Les participants au déjeuner en l'honneur de Marcel « Marc » Hanson. Le groupe de passagers était accompagné de quelques amis. Nous reconnaissons sans équivoque le Père Buysse (assis deuxième à partir de la gauche), Rollin à ses côtés, et à sa droite, Cooreman (qui était la seule passagère à bord de l'OO-AHK) et Marcel Hanson. (Archives Alix Lieben)
Photo de Marcel Hanson. Il a écrit sur sa photo : « Très sincères condoléances à Monsieur Olieu, en mémoire du 19 octobre 1929. Hanson. » (Archives Alix Lieben)
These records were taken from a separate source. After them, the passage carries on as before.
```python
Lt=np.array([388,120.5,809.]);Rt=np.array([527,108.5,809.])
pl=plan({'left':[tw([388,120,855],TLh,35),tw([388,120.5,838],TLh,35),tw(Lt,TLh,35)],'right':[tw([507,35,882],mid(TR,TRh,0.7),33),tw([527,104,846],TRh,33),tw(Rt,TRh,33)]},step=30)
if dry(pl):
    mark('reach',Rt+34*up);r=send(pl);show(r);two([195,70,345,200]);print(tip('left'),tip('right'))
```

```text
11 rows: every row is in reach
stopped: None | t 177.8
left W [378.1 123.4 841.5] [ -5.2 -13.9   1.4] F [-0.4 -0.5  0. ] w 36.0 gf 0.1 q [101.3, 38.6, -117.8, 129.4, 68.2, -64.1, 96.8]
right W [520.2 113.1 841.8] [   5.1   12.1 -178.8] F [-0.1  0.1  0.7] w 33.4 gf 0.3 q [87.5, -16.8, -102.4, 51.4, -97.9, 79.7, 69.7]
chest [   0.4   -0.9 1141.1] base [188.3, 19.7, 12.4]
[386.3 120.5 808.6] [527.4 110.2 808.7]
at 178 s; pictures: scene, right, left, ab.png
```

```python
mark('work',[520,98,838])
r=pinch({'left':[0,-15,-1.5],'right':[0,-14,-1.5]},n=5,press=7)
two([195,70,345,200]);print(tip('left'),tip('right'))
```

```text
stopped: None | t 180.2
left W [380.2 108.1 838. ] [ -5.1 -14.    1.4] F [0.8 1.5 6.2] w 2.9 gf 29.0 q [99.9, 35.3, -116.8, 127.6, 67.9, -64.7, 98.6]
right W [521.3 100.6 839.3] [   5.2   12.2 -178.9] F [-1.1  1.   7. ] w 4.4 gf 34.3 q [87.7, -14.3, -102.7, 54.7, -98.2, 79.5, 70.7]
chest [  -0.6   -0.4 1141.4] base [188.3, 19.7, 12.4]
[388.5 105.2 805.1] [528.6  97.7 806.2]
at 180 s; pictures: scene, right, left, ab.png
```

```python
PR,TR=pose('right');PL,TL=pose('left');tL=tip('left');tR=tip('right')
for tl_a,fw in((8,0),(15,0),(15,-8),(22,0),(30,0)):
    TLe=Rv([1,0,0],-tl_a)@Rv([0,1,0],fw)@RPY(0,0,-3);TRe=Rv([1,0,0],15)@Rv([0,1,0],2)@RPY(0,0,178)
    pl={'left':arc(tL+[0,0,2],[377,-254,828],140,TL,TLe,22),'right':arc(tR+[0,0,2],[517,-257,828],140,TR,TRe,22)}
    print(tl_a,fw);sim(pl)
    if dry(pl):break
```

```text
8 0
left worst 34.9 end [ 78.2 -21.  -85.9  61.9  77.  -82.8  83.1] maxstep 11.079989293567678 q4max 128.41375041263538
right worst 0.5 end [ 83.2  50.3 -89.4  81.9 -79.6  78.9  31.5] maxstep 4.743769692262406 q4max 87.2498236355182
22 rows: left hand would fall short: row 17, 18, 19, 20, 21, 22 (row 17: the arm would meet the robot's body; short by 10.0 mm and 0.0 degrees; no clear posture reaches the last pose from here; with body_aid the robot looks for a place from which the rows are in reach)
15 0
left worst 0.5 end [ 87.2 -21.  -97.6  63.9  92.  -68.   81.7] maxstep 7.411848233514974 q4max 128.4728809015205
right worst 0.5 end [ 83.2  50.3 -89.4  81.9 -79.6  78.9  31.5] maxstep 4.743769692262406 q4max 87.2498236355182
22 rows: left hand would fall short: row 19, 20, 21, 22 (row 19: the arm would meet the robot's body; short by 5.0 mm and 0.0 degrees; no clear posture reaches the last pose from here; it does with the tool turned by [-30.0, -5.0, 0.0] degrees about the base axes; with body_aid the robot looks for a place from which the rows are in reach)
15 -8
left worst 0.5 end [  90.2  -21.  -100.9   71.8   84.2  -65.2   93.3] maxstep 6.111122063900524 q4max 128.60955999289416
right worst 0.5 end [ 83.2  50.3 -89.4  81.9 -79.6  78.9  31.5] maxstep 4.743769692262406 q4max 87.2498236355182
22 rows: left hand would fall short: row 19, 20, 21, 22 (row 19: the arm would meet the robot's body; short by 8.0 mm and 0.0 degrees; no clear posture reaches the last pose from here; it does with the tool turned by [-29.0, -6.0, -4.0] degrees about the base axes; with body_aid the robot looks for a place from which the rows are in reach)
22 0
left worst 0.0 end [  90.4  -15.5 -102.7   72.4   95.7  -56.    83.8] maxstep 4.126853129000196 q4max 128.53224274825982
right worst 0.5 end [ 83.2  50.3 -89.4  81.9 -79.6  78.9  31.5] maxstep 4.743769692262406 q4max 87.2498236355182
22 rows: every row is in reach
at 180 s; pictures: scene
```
Au cours du dîner, l'aumônier Carlos Buysse a prononcé un discours dans lequel il a remercié une fois de plus Hanson au nom de tous les passagers (« Les Récapés de la Flamme volante ») pour son sang-froid lors de l'atterrissage d'urgence. Un fume-cigarette en argent a été offert à Hanson en souvenir. Dans son discours, Buysse a ironiquement évoqué sa fonction d'aumônier de la prison de Gand : « Je suis l'interprète le plus bénévole qui, par mes fonctions de journaliste, interpelle et encourage les pilotes professionnels. Je leur suis reconnaissant pour leur travail aujourd'hui. Je félicite et encourage chaleureusement l'un des professionnels les plus zélés de l'aviation, de l'aviation internationale. » Selon le prêtre, la Providence a fait appel à l'habileté de Hanson pour sauver les passagers. Dans son discours, il évoque également la capacité d'éviter un obstacle et l'agilité avec laquelle Hanson a empêché le renversement de l'avion. « Le 19 octobre 1929, les passagers et les pilotes de l'OO-AHK sont devenus une famille sans avoir à attendre la fin de la journée. Après tout, le terminer, le Monsieur, sans aucune spécialité, et sans la qualité, la qualité est appréciée, et la qualité est excellente. d'autant plus précieuse qu'elle est des plus rares : la simplicité. »

Insigne des "Rescapés de la Flamme Volante", dessiné par un détenu de la prison de Gand. « RFV » signifie Robert et Fernand Verkaeren. (Archives Alix Lieben)

 

Autre détail intéressant : Achille Olieu est resté en contact avec Marcel Hanson après l’accident. En août 1946, Achille a évoqué le désir de sa fille Simone de travailler pour la Sabena. Le 23 août 1946, le père d’Olieu écrivait à sa fille : « M. Hanson a conseillé tous les postes à la maison, et surtout au conseil d’administration. Ce n’est pas très grave. »

Merci à Alix Lieben et Luc Wittemans

Frans Van Humbeek

Photo de Frans Van Humbeek

Frans Van Humbeek

Frans est rédacteur en chef de Hangar Flying. Journaliste aéronautique indépendant, il est l'auteur de plusieurs ouvrages sur l'aviation. Il s'efforce d'aborder presque toutes les facettes de l'aviation belge, mais sa passion réside principalement dans le patrimoine aéronautique et l'histoire des aérodromes belges. Au sein de la rédaction de Hangar Flying, il met également à jour www.aviationheritage.eu.